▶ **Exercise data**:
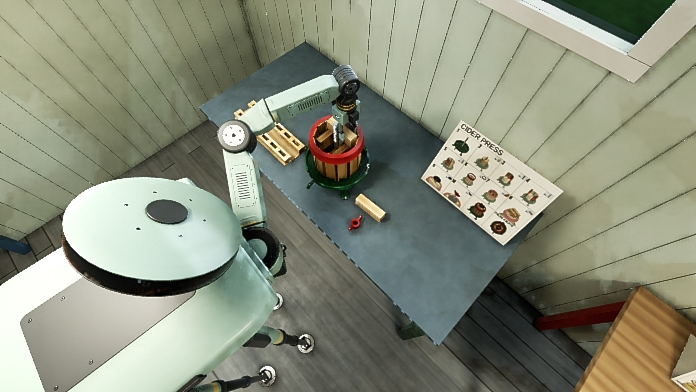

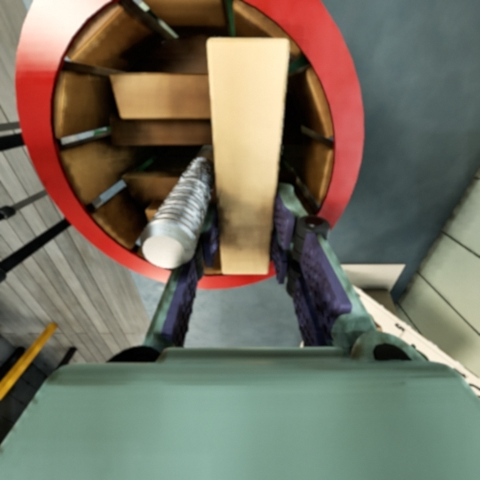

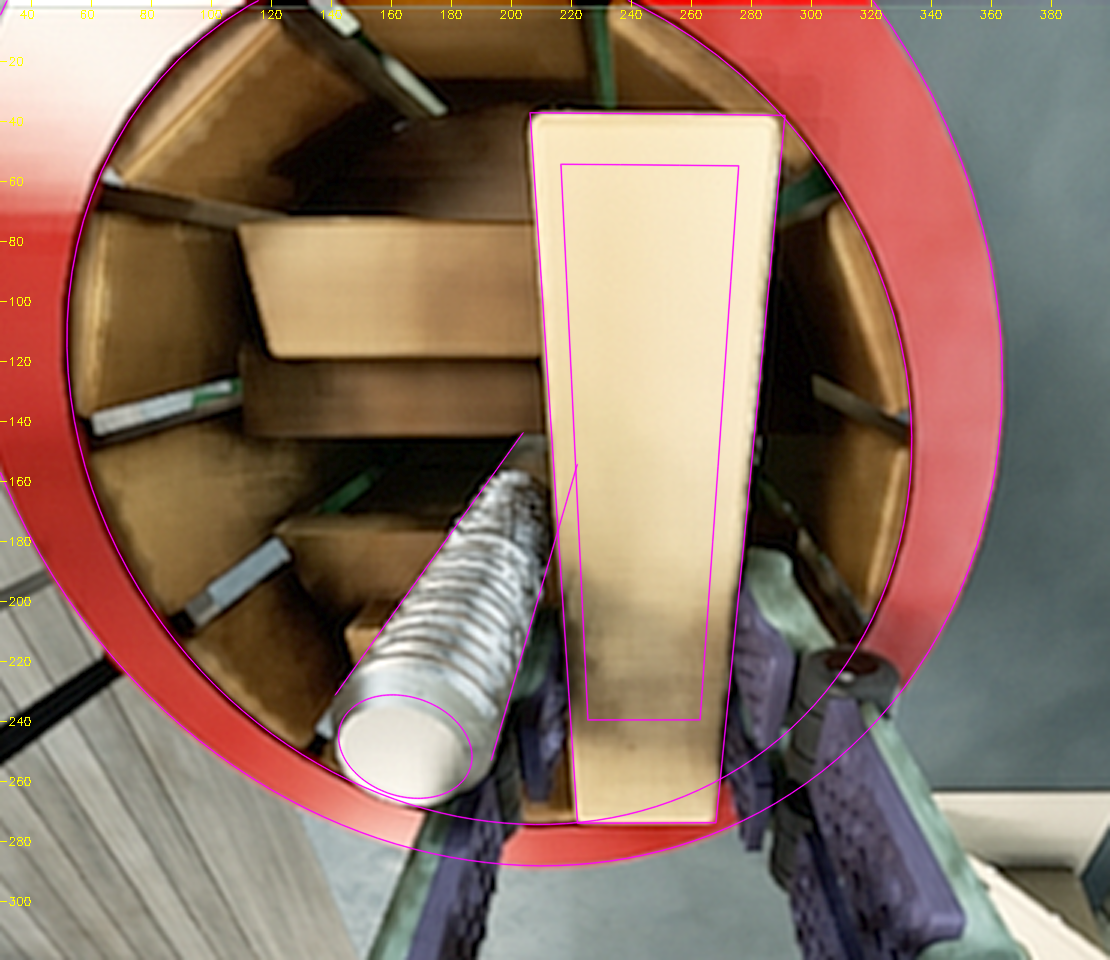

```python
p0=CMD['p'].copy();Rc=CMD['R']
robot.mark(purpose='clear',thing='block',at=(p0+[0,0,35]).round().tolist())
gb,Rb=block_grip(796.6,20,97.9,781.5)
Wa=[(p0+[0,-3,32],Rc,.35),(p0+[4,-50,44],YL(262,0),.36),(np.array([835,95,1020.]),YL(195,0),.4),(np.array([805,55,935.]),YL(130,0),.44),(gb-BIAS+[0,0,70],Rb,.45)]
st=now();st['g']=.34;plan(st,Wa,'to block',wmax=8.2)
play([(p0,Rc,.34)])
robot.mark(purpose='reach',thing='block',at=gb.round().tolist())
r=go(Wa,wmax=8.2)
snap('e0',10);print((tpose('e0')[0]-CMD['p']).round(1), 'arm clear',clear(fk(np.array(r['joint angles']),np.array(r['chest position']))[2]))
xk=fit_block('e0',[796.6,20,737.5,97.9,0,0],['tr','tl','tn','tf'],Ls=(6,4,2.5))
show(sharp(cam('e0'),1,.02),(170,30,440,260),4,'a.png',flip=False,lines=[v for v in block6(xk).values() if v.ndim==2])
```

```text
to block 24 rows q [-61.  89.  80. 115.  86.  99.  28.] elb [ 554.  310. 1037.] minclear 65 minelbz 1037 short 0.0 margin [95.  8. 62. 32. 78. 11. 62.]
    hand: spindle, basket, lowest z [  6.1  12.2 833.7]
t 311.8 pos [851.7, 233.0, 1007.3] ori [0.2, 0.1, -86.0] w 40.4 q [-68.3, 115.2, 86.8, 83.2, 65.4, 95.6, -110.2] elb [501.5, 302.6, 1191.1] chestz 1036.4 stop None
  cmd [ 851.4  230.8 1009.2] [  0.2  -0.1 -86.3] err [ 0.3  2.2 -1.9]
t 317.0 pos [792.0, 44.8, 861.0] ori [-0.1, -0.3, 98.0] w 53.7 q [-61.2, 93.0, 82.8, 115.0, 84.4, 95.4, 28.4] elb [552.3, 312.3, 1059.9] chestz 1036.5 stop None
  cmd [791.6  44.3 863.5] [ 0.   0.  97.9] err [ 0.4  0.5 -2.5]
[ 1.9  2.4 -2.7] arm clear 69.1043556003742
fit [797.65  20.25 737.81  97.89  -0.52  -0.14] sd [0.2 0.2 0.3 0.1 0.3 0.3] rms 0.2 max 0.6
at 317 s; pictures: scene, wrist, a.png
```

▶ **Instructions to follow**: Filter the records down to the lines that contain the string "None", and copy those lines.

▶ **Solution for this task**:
t 311.8 pos [851.7, 233.0, 1007.3] ori [0.2, 0.1, -86.0] w 40.4 q [-68.3, 115.2, 86.8, 83.2, 65.4, 95.6, -110.2] elb [501.5, 302.6, 1191.1] chestz 1036.4 stop None
t 317.0 pos [792.0, 44.8, 861.0] ori [-0.1, -0.3, 98.0] w 53.7 q [-61.2, 93.0, 82.8, 115.0, 84.4, 95.4, 28.4] elb [552.3, 312.3, 1059.9] chestz 1036.5 stop None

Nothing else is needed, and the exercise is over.